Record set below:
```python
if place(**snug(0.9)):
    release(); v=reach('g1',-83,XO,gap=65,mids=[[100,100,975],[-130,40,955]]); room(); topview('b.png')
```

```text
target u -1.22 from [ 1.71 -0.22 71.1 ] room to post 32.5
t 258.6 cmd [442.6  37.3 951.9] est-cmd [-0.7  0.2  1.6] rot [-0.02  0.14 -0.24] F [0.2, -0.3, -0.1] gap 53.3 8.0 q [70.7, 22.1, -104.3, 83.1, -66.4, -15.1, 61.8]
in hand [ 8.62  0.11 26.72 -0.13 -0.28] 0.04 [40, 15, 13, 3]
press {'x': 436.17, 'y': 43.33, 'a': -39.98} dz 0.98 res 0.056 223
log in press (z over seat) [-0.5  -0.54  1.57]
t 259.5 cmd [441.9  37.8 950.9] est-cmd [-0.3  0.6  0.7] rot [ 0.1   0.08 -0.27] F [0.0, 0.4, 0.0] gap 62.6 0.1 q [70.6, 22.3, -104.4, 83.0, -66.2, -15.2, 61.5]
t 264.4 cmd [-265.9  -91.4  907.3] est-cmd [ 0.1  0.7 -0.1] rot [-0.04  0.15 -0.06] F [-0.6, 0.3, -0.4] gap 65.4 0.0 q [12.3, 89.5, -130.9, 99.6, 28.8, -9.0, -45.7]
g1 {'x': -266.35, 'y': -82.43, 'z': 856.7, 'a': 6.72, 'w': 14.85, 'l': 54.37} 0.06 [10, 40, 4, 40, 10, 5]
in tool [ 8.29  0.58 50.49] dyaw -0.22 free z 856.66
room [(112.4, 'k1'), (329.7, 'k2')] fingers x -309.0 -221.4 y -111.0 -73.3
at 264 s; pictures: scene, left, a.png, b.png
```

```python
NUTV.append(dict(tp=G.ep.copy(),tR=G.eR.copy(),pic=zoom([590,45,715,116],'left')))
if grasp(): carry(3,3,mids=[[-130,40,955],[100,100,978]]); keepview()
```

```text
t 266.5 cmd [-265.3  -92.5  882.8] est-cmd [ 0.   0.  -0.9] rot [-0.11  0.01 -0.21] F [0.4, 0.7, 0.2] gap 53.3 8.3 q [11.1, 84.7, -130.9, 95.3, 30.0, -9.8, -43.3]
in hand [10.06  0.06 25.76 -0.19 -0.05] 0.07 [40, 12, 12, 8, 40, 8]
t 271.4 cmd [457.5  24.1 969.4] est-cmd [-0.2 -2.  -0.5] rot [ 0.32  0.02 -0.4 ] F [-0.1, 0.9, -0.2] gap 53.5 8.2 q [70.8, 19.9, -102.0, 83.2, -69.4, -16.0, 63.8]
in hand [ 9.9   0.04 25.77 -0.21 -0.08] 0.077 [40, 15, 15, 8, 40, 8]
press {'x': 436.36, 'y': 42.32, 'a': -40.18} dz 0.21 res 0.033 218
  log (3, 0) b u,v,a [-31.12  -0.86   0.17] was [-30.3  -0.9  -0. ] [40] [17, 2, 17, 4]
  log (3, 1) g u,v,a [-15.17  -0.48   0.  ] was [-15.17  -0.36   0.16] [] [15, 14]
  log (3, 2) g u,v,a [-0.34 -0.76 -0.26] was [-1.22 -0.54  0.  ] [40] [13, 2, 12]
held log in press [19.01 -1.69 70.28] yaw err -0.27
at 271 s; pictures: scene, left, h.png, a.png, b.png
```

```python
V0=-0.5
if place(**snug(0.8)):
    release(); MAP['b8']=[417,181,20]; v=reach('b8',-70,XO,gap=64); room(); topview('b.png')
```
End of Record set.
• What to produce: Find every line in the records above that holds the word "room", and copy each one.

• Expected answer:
    release(); v=reach('g1',-83,XO,gap=65,mids=[[100,100,975],[-130,40,955]]); room(); topview('b.png')
target u -1.22 from [ 1.71 -0.22 71.1 ] room to post 32.5
room [(112.4, 'k1'), (329.7, 'k2')] fingers x -309.0 -221.4 y -111.0 -73.3
    release(); MAP['b8']=[417,181,20]; v=reach('b8',-70,XO,gap=64); room(); topview('b.png')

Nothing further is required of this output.